Thursday, August 8th 2019

AMD Designing Zen 4 for 2021, Zen 3 Completes Design Phase, out in 2020

AMD in its 2nd generation EPYC processor launch event announced that it has completed the design phase of its next-generation "Zen 3" CPU microarchitecture, and is currently working on its successor, the "Zen 4." AMD debuted its "Zen 2" microarchitecture with the client-segment 3rd generation Ryzen desktop processor family, it made its enterprise debut with the 2nd generation EPYC. This is the first x86 CPU microarchitecture designed for the 7 nanometer silicon fabrication process, and is being built on a 7 nm DUV (deep ultraviolet) node at TSMC. It brings about double-digit percentage IPC improvements over "Zen+."

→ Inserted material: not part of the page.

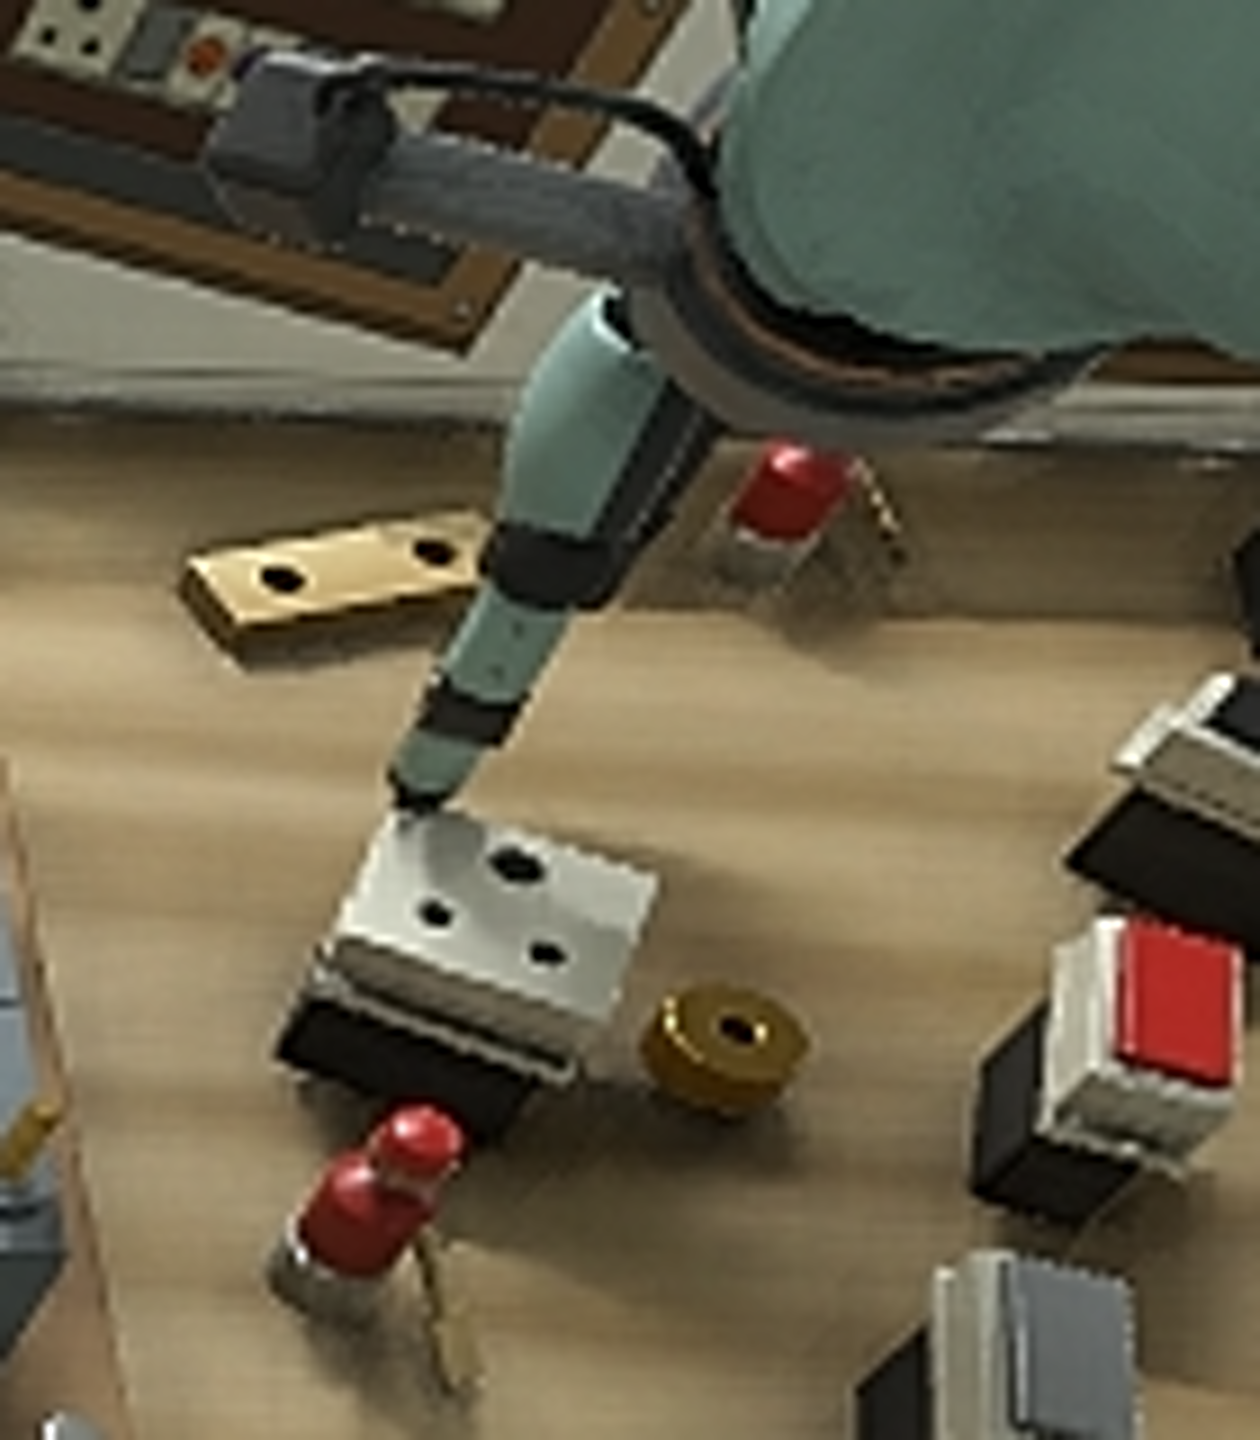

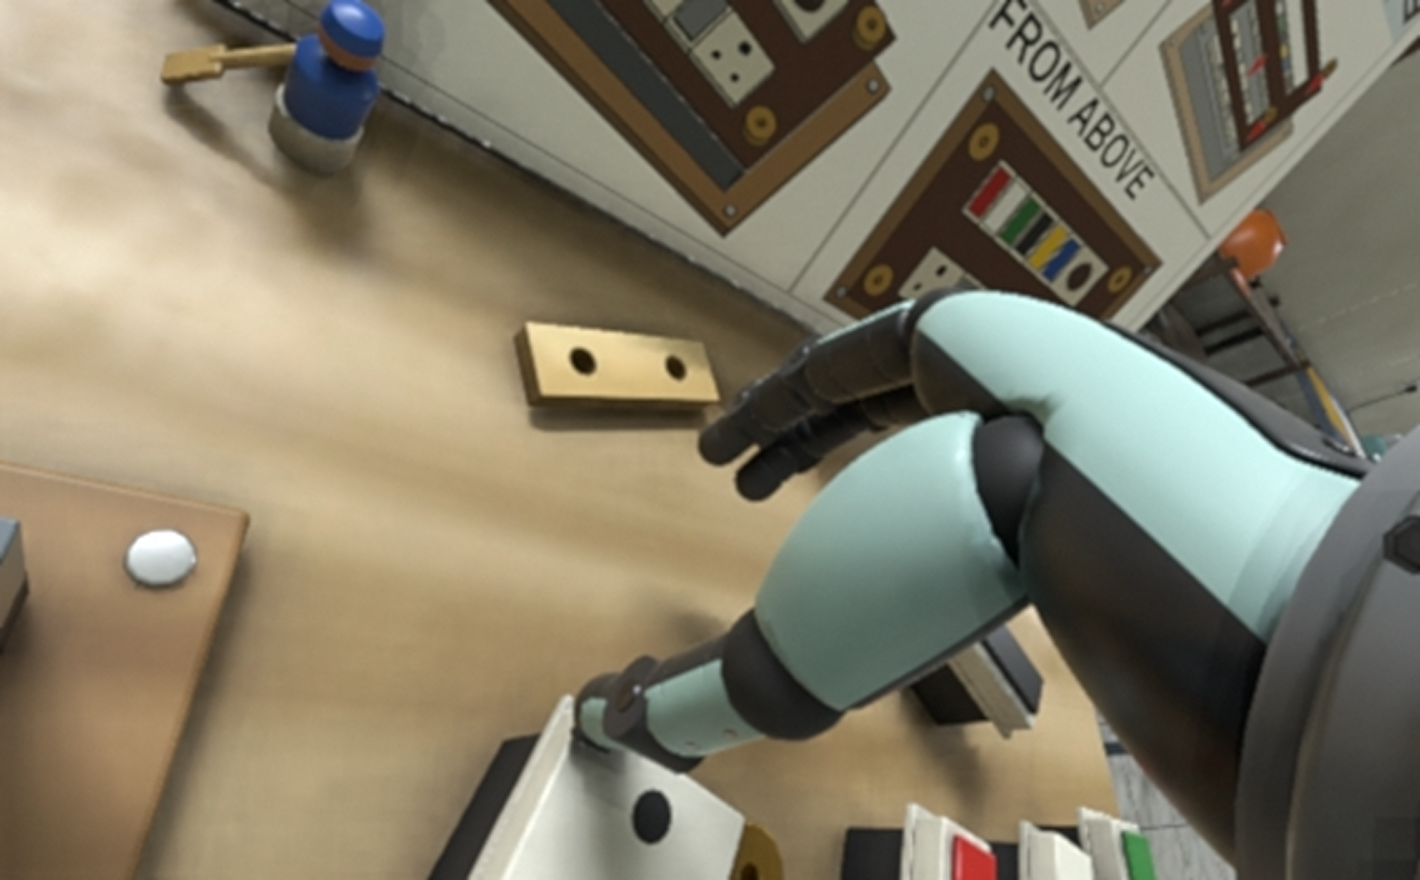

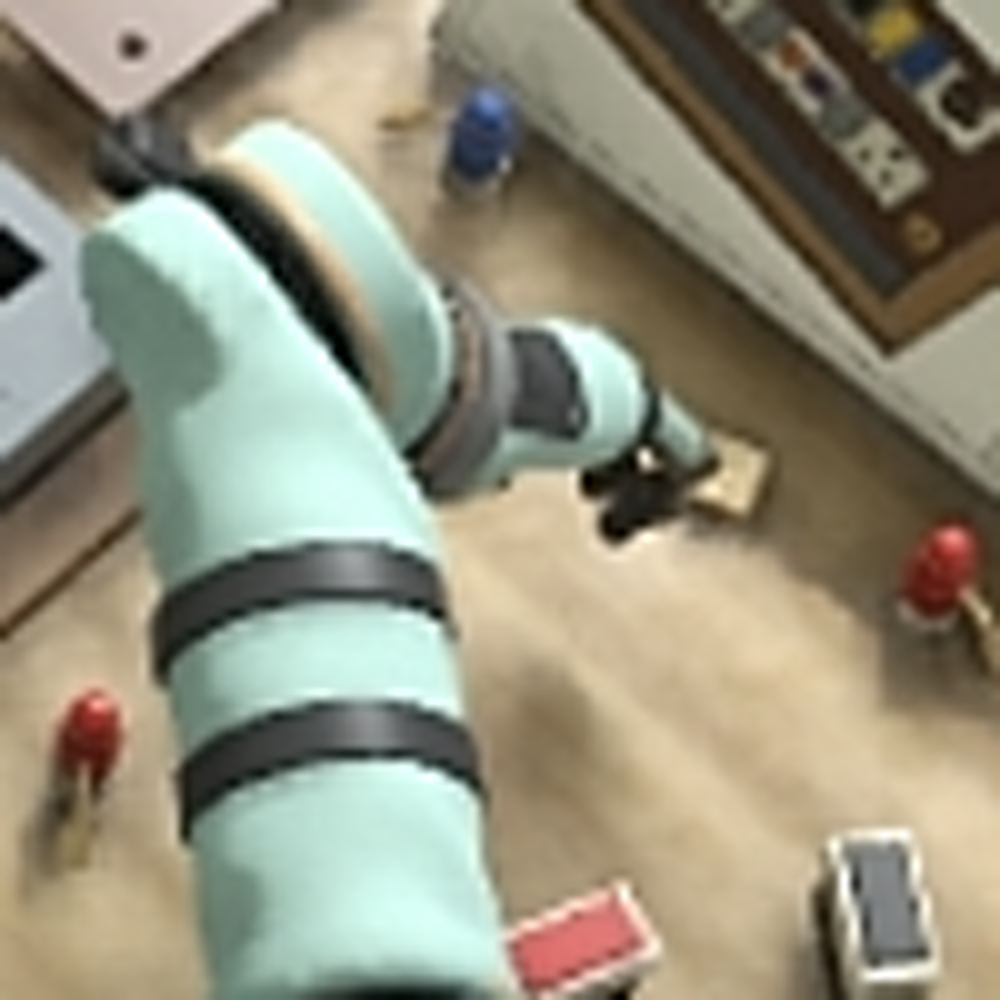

The "Zen 3" microarchitecture is designed for the next big process technology change within 7 nm, EUV (extreme ultraviolet), which allows significant increases in transistor densities, and could facilitate big improvements in energy-efficiency that could be leveraged to increase clock-speeds and performance. It could also feature new ISA instruction-sets. With "Zen 3" passing design phase, AMD will work on prototyping and testing it. The first "Zen 3" products could debut in 2020. "Zen 4" is being designed for a different era.
The "Zen 4" architecture is being designed for a 2021 market debut, and will come out at a time when the 7 nm process will have matured and attained high enough volumes at TSMC for AMD to either build bigger dies (more cores per chiplet), or leverage the even more advanced 6 nm EUV node. The maturity and volumes of these sub-10 nm nodes could change the economics of the MCM approach AMD is undertaking for its EPYC processors.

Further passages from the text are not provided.